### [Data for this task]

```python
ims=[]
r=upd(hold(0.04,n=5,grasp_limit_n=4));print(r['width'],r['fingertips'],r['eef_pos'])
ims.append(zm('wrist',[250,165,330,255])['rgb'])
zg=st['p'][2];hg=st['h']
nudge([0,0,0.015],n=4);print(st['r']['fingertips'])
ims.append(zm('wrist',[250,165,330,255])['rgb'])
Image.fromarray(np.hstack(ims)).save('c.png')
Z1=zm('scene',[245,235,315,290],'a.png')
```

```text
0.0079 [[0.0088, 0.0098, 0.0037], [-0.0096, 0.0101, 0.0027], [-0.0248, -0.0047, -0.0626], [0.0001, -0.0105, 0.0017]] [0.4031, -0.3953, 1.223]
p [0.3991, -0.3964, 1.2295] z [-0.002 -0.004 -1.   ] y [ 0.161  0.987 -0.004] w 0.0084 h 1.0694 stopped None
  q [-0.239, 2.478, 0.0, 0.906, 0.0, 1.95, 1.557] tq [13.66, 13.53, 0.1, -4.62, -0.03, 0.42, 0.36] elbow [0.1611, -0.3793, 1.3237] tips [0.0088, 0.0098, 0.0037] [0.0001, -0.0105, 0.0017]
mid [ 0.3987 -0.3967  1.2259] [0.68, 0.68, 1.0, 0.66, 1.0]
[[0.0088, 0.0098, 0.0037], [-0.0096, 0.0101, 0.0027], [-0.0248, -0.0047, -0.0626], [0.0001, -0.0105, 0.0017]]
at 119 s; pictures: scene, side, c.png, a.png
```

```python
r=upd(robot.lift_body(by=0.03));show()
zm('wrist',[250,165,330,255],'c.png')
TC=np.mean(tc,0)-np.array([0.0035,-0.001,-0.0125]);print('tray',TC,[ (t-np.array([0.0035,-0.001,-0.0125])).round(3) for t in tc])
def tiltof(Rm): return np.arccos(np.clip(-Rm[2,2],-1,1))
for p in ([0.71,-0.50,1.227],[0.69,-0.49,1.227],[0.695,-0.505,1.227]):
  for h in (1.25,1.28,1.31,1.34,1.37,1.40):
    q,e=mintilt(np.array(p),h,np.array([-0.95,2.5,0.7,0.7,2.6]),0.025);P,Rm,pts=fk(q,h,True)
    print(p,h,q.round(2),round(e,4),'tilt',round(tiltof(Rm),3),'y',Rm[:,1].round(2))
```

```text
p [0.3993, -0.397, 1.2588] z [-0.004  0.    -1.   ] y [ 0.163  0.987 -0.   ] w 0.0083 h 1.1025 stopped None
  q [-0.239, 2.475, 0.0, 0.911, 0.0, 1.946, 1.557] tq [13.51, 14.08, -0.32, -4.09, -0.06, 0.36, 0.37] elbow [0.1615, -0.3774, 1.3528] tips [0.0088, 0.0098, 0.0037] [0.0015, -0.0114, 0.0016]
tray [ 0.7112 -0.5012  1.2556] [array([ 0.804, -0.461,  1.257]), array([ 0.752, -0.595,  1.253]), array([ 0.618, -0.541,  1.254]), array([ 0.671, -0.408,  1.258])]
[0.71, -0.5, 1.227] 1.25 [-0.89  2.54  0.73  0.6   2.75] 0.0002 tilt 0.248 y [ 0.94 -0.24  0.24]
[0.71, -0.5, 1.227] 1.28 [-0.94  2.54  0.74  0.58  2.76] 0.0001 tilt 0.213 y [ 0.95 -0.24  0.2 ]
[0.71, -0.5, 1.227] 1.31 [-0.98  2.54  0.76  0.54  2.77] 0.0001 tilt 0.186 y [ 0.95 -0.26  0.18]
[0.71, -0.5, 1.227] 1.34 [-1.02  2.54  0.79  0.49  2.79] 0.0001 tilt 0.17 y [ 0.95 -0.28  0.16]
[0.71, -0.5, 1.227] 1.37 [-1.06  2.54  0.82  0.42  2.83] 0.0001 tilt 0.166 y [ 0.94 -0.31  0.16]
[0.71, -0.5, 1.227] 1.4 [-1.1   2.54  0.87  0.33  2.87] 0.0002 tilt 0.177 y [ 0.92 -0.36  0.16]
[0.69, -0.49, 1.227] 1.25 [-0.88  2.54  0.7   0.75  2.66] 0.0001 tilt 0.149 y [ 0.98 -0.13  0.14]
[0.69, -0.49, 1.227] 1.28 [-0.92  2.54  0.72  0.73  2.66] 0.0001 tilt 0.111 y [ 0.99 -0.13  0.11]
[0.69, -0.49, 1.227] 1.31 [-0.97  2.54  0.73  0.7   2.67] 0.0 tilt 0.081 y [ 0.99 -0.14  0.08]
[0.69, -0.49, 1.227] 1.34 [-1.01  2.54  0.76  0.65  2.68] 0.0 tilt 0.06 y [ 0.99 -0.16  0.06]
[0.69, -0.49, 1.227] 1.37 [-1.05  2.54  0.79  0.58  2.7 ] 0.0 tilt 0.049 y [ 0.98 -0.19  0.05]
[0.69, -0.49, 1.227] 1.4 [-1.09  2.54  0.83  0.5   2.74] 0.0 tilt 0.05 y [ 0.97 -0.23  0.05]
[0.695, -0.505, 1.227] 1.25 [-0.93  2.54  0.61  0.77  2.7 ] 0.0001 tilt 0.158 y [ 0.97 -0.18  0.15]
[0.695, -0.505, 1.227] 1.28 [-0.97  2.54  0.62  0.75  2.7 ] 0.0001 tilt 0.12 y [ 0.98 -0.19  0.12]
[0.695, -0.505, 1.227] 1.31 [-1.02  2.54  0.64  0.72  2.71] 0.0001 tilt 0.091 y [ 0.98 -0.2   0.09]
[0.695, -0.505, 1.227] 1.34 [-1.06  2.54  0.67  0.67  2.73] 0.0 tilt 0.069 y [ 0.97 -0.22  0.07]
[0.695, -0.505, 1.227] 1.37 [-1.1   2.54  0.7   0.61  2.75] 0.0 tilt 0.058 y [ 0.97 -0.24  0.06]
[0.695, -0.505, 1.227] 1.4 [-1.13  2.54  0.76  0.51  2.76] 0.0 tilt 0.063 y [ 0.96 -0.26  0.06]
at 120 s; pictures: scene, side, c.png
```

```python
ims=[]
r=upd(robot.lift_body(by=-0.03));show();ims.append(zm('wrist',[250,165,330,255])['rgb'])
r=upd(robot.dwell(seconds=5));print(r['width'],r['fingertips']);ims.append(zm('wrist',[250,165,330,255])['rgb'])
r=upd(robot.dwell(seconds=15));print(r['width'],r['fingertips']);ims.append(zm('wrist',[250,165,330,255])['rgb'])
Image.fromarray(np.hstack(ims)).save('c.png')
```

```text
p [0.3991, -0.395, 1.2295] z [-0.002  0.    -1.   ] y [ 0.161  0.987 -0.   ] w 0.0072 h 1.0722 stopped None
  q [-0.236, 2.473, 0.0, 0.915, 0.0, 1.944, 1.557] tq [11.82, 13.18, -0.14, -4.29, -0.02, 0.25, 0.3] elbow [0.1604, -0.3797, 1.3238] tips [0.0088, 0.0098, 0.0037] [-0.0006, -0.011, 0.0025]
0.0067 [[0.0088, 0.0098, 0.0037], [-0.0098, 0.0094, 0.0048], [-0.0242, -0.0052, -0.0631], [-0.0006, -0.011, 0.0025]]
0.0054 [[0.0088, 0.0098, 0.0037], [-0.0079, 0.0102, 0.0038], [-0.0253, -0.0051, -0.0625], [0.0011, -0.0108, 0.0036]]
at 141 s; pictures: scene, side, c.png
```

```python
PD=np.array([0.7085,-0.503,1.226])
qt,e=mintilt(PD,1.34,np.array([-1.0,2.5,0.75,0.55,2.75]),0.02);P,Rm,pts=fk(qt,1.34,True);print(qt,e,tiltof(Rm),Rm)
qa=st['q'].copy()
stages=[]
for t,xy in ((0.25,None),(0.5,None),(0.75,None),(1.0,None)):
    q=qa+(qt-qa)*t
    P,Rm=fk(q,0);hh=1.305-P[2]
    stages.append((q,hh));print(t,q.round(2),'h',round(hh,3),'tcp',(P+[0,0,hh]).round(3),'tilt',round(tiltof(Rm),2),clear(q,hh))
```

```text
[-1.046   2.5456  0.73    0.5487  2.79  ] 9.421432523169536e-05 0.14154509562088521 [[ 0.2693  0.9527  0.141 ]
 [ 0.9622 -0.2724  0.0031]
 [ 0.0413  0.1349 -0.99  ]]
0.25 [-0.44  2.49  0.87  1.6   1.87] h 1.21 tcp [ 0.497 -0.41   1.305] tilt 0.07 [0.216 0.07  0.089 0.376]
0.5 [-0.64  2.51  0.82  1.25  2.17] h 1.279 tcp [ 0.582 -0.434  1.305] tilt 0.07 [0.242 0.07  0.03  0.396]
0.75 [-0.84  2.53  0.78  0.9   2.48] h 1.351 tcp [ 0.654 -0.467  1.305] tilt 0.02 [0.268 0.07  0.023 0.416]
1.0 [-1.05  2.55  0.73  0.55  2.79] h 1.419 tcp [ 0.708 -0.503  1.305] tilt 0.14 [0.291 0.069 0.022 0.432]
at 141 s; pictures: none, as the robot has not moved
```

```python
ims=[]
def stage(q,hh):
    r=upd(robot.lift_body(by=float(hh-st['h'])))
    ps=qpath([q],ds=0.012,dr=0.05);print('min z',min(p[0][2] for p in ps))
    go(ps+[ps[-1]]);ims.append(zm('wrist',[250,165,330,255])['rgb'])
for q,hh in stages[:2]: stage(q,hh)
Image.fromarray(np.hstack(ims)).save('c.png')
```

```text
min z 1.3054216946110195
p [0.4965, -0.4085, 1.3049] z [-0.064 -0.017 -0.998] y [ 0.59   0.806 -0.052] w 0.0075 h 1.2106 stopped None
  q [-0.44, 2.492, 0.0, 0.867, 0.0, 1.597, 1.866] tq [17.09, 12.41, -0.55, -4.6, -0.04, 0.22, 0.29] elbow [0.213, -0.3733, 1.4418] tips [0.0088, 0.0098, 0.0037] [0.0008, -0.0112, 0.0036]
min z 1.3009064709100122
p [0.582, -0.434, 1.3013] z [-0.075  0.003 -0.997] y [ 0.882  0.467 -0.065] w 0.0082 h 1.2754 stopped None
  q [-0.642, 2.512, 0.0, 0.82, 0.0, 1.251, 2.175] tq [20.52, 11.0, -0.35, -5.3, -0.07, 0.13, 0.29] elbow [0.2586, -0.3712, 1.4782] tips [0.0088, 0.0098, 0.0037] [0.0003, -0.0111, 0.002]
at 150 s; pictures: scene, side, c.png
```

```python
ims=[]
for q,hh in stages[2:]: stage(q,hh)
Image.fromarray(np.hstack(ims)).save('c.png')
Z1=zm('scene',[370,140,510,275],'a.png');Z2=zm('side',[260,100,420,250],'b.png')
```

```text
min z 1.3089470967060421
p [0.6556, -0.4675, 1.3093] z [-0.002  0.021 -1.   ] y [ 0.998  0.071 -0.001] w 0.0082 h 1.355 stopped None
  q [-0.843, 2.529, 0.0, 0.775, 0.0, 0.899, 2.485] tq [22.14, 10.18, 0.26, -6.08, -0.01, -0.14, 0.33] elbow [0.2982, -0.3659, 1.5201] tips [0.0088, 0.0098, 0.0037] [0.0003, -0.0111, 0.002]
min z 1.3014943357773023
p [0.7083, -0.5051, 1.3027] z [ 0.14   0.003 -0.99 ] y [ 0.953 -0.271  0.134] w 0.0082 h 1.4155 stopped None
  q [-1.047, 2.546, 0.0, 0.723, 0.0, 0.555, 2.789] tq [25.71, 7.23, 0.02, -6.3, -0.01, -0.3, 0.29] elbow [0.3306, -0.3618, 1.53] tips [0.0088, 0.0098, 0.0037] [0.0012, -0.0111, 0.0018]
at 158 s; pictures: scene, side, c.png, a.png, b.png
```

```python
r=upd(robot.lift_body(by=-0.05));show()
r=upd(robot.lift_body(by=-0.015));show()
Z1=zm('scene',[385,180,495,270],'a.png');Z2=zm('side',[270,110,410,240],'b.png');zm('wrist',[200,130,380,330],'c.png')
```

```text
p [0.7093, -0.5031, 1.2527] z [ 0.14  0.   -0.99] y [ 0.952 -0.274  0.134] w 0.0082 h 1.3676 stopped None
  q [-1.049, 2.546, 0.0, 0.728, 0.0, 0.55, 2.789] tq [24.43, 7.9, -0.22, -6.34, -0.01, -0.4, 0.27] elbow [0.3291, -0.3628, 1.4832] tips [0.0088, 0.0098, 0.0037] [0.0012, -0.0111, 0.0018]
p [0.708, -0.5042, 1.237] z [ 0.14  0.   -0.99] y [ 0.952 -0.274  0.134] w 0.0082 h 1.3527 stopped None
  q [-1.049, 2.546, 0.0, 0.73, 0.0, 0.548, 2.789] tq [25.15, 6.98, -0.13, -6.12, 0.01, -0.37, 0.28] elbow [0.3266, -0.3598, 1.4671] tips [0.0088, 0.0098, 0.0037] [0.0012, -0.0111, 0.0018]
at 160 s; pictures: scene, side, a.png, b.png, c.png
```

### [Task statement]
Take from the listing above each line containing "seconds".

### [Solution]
r=upd(robot.dwell(seconds=5));print(r['width'],r['fingertips']);ims.append(zm('wrist',[250,165,330,255])['rgb'])
r=upd(robot.dwell(seconds=15));print(r['width'],r['fingertips']);ims.append(zm('wrist',[250,165,330,255])['rgb'])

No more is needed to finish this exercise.